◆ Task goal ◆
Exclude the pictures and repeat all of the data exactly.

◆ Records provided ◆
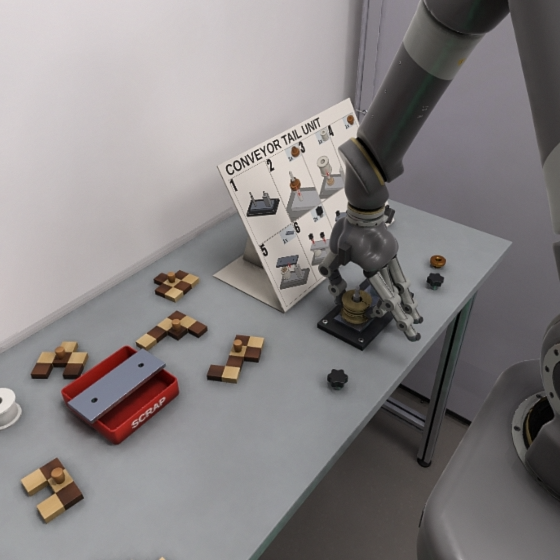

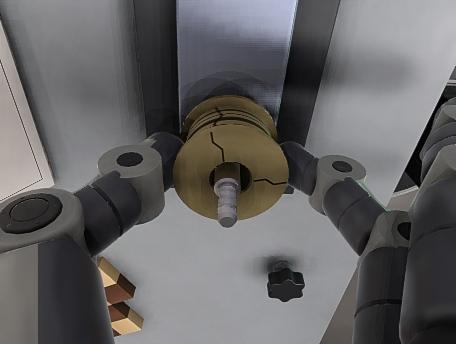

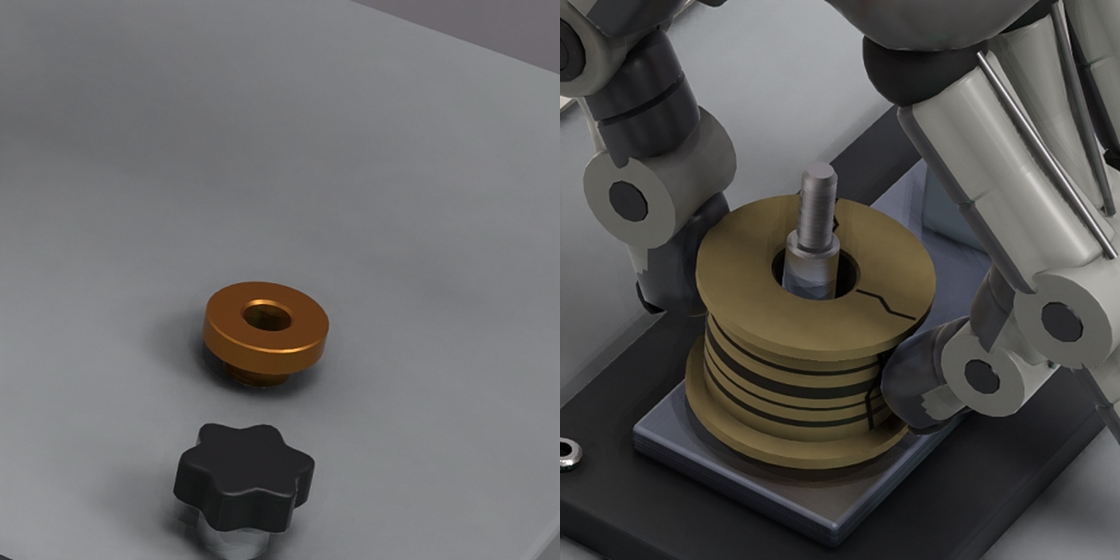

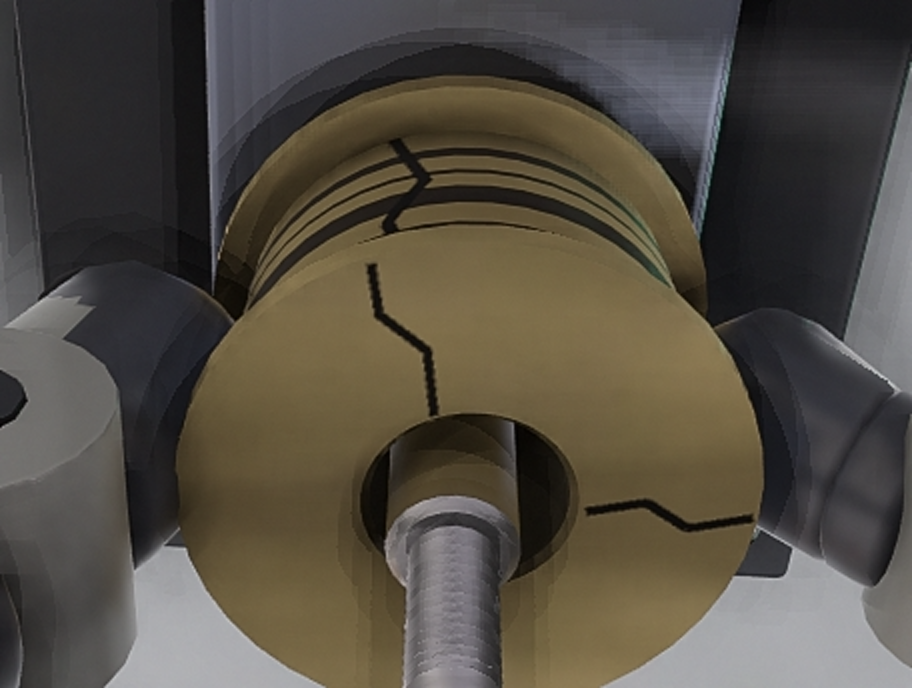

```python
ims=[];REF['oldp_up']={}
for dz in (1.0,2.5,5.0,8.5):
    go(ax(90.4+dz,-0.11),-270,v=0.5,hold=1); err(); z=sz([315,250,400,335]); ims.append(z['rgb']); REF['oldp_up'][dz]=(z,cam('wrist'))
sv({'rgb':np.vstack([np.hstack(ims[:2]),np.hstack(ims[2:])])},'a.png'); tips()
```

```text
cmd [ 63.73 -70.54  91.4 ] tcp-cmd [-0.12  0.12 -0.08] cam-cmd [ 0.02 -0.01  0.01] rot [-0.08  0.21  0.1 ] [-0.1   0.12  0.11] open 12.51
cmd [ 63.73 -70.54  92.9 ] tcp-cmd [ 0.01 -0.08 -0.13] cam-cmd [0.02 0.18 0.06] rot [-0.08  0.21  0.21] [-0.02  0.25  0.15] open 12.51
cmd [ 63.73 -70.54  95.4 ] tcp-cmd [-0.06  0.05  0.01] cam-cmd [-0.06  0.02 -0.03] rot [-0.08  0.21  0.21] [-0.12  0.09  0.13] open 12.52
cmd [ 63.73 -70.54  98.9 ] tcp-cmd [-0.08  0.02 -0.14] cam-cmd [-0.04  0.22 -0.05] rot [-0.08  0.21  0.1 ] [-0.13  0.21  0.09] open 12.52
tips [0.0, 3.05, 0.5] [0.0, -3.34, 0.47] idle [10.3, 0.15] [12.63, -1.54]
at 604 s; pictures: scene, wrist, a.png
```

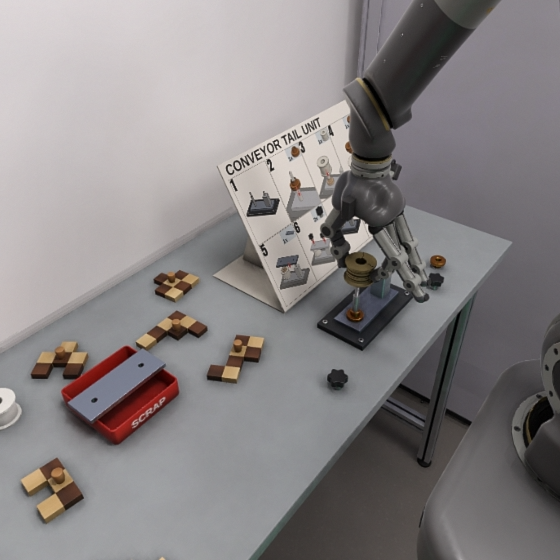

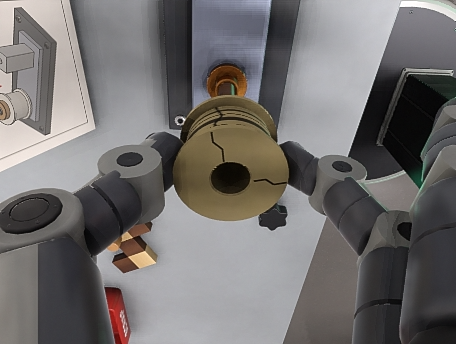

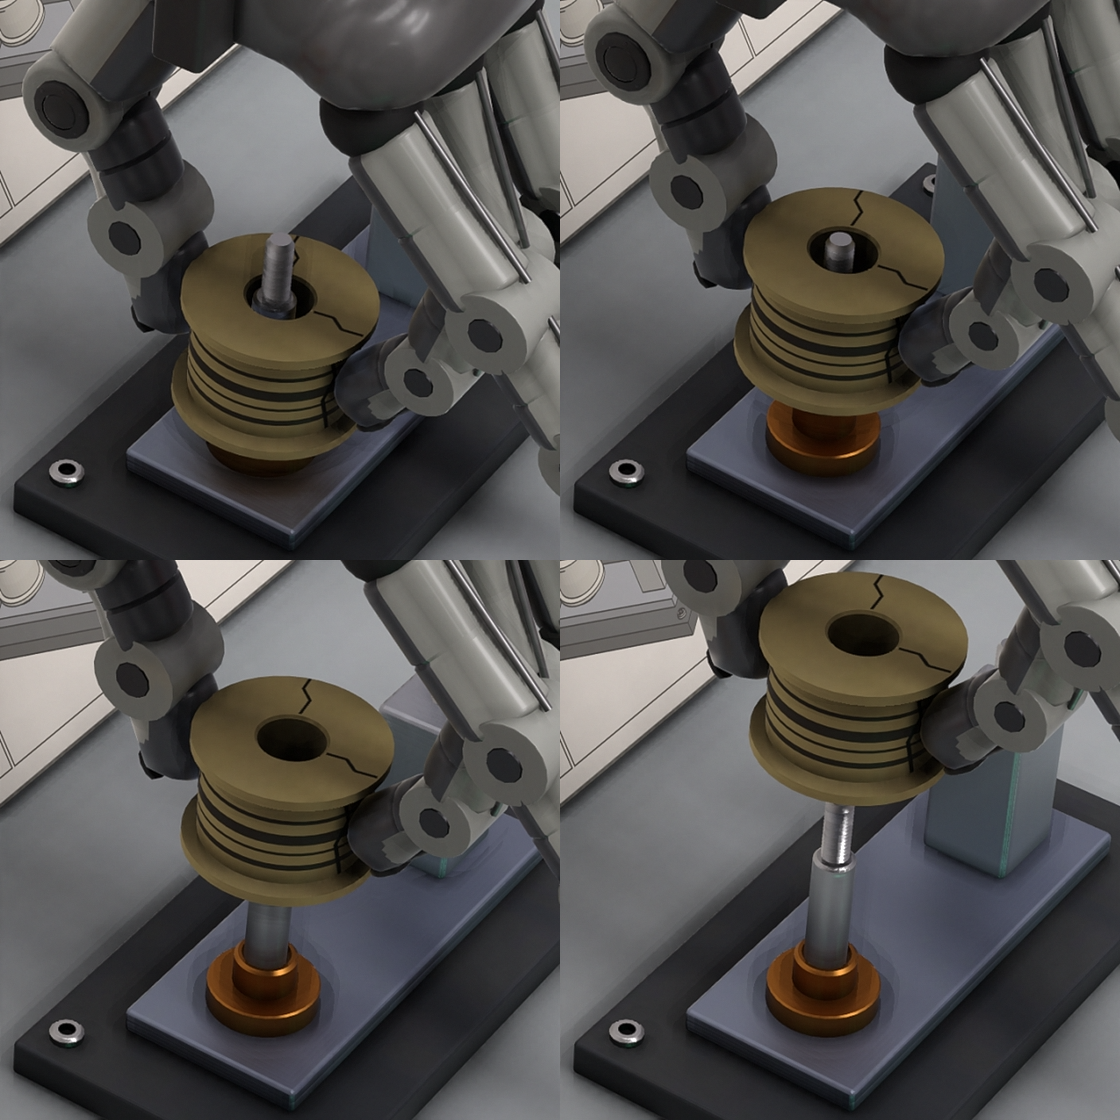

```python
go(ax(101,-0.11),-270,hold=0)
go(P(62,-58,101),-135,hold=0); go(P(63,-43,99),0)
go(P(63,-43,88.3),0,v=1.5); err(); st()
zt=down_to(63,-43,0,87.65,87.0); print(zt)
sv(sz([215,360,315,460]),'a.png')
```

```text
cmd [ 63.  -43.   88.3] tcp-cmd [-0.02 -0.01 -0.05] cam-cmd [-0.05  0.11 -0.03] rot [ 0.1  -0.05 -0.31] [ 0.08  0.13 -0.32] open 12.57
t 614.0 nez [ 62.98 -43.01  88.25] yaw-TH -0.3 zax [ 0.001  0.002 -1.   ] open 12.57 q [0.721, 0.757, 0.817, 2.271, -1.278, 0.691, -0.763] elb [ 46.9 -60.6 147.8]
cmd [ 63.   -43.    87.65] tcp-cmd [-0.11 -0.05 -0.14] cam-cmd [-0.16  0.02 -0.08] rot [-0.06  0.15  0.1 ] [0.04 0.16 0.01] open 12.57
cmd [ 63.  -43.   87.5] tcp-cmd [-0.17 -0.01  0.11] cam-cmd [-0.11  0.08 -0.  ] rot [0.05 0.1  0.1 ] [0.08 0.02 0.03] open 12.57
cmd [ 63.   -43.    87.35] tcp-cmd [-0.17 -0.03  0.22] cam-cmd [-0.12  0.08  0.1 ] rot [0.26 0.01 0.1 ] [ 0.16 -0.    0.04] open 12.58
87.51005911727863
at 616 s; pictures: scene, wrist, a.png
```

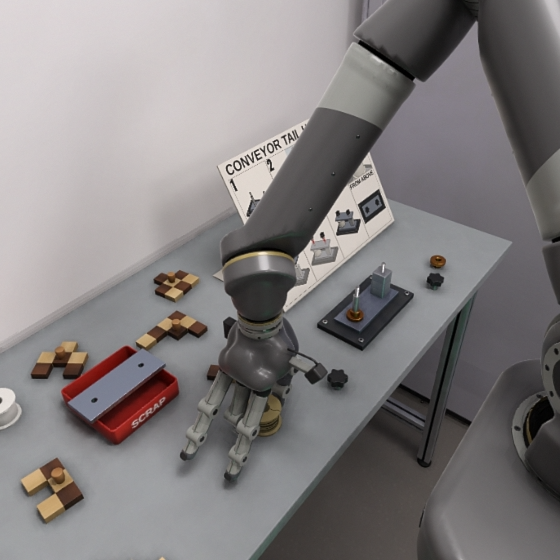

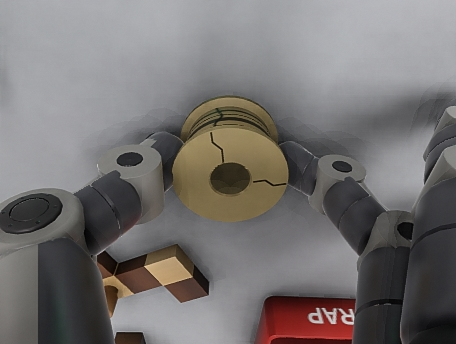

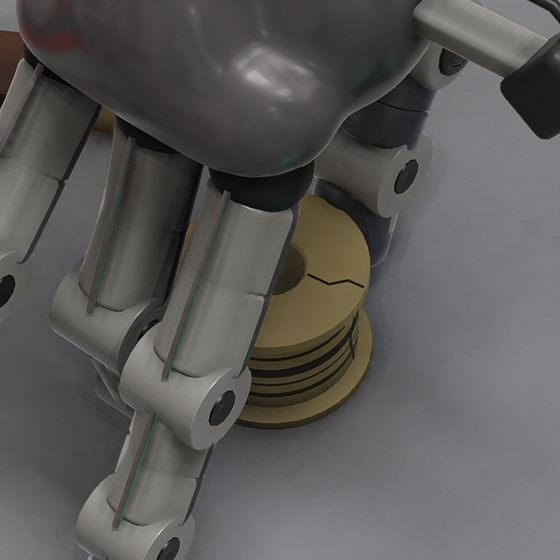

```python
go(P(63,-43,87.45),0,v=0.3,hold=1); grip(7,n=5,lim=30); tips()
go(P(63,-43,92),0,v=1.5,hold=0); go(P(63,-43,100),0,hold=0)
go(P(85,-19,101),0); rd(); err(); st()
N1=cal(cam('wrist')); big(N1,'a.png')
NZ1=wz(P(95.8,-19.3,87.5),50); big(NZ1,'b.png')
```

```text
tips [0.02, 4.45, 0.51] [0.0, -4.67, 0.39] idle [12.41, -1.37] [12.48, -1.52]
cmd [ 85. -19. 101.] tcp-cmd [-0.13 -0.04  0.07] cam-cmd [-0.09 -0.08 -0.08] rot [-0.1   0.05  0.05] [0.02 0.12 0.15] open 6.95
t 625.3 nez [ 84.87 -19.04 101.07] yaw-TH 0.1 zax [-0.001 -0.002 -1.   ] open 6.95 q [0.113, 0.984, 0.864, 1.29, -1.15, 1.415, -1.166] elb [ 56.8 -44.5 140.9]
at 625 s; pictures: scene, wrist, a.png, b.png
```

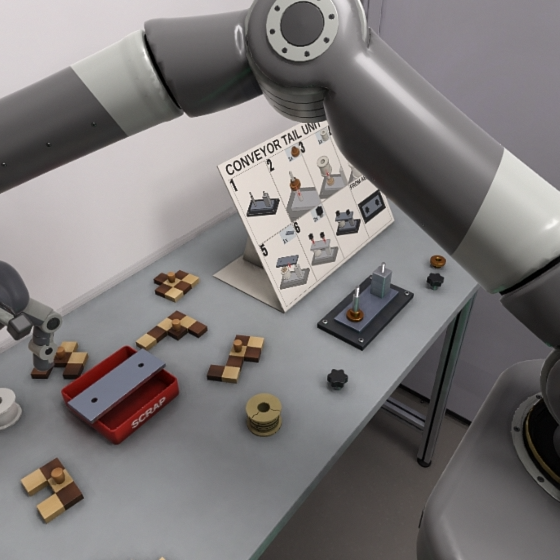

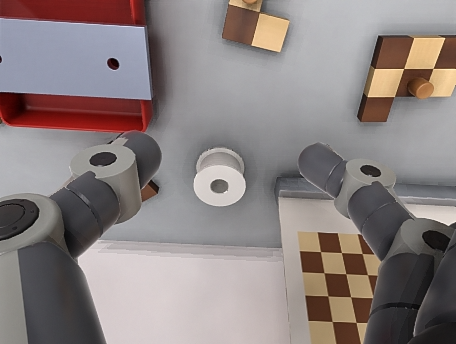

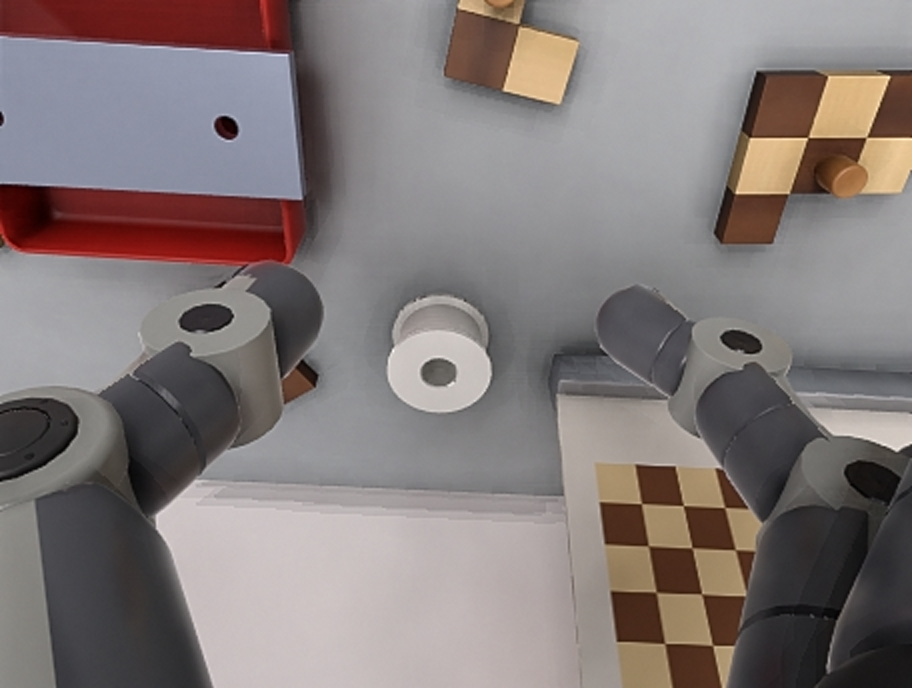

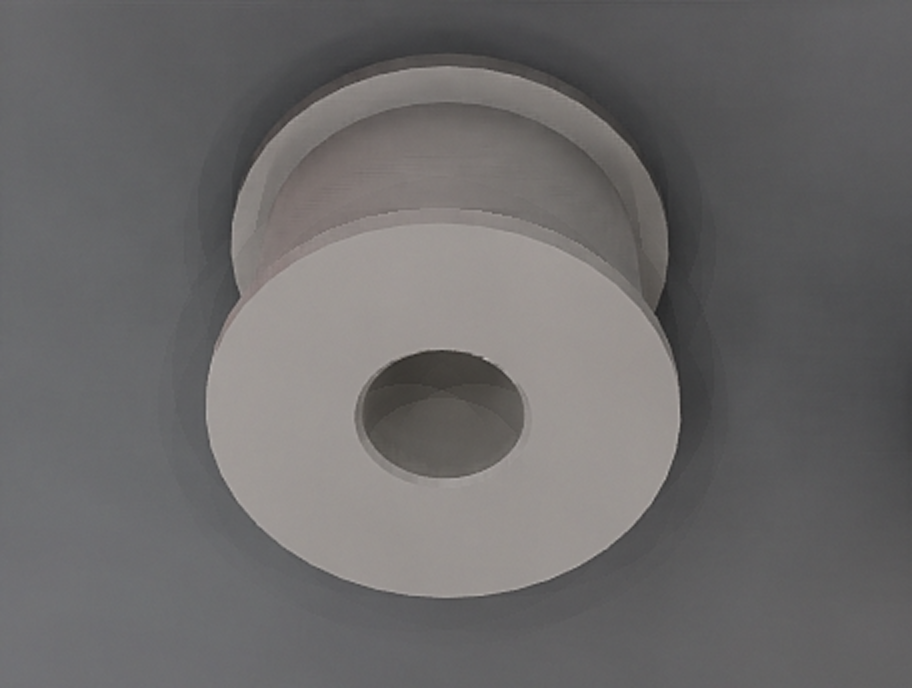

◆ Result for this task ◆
```python
ims=[];REF['oldp_up']={}
for dz in (1.0,2.5,5.0,8.5):
    go(ax(90.4+dz,-0.11),-270,v=0.5,hold=1); err(); z=sz([315,250,400,335]); ims.append(z['rgb']); REF['oldp_up'][dz]=(z,cam('wrist'))
sv({'rgb':np.vstack([np.hstack(ims[:2]),np.hstack(ims[2:])])},'a.png'); tips()
```

```text
cmd [ 63.73 -70.54  91.4 ] tcp-cmd [-0.12  0.12 -0.08] cam-cmd [ 0.02 -0.01  0.01] rot [-0.08  0.21  0.1 ] [-0.1   0.12  0.11] open 12.51
cmd [ 63.73 -70.54  92.9 ] tcp-cmd [ 0.01 -0.08 -0.13] cam-cmd [0.02 0.18 0.06] rot [-0.08  0.21  0.21] [-0.02  0.25  0.15] open 12.51
cmd [ 63.73 -70.54  95.4 ] tcp-cmd [-0.06  0.05  0.01] cam-cmd [-0.06  0.02 -0.03] rot [-0.08  0.21  0.21] [-0.12  0.09  0.13] open 12.52
cmd [ 63.73 -70.54  98.9 ] tcp-cmd [-0.08  0.02 -0.14] cam-cmd [-0.04  0.22 -0.05] rot [-0.08  0.21  0.1 ] [-0.13  0.21  0.09] open 12.52
tips [0.0, 3.05, 0.5] [0.0, -3.34, 0.47] idle [10.3, 0.15] [12.63, -1.54]
at 604 s; pictures: scene, wrist, a.png
```




```python
go(ax(101,-0.11),-270,hold=0)
go(P(62,-58,101),-135,hold=0); go(P(63,-43,99),0)
go(P(63,-43,88.3),0,v=1.5); err(); st()
zt=down_to(63,-43,0,87.65,87.0); print(zt)
sv(sz([215,360,315,460]),'a.png')
```

```text
cmd [ 63.  -43.   88.3] tcp-cmd [-0.02 -0.01 -0.05] cam-cmd [-0.05  0.11 -0.03] rot [ 0.1  -0.05 -0.31] [ 0.08  0.13 -0.32] open 12.57
t 614.0 nez [ 62.98 -43.01  88.25] yaw-TH -0.3 zax [ 0.001  0.002 -1.   ] open 12.57 q [0.721, 0.757, 0.817, 2.271, -1.278, 0.691, -0.763] elb [ 46.9 -60.6 147.8]
cmd [ 63.   -43.    87.65] tcp-cmd [-0.11 -0.05 -0.14] cam-cmd [-0.16  0.02 -0.08] rot [-0.06  0.15  0.1 ] [0.04 0.16 0.01] open 12.57
cmd [ 63.  -43.   87.5] tcp-cmd [-0.17 -0.01  0.11] cam-cmd [-0.11  0.08 -0.  ] rot [0.05 0.1  0.1 ] [0.08 0.02 0.03] open 12.57
cmd [ 63.   -43.    87.35] tcp-cmd [-0.17 -0.03  0.22] cam-cmd [-0.12  0.08  0.1 ] rot [0.26 0.01 0.1 ] [ 0.16 -0.    0.04] open 12.58
87.51005911727863
at 616 s; pictures: scene, wrist, a.png
```




```python
go(P(63,-43,87.45),0,v=0.3,hold=1); grip(7,n=5,lim=30); tips()
go(P(63,-43,92),0,v=1.5,hold=0); go(P(63,-43,100),0,hold=0)
go(P(85,-19,101),0); rd(); err(); st()
N1=cal(cam('wrist')); big(N1,'a.png')
NZ1=wz(P(95.8,-19.3,87.5),50); big(NZ1,'b.png')
```

```text
tips [0.02, 4.45, 0.51] [0.0, -4.67, 0.39] idle [12.41, -1.37] [12.48, -1.52]
cmd [ 85. -19. 101.] tcp-cmd [-0.13 -0.04  0.07] cam-cmd [-0.09 -0.08 -0.08] rot [-0.1   0.05  0.05] [0.02 0.12 0.15] open 6.95
t 625.3 nez [ 84.87 -19.04 101.07] yaw-TH 0.1 zax [-0.001 -0.002 -1.   ] open 6.95 q [0.113, 0.984, 0.864, 1.29, -1.15, 1.415, -1.166] elb [ 56.8 -44.5 140.9]
at 625 s; pictures: scene, wrist, a.png, b.png
```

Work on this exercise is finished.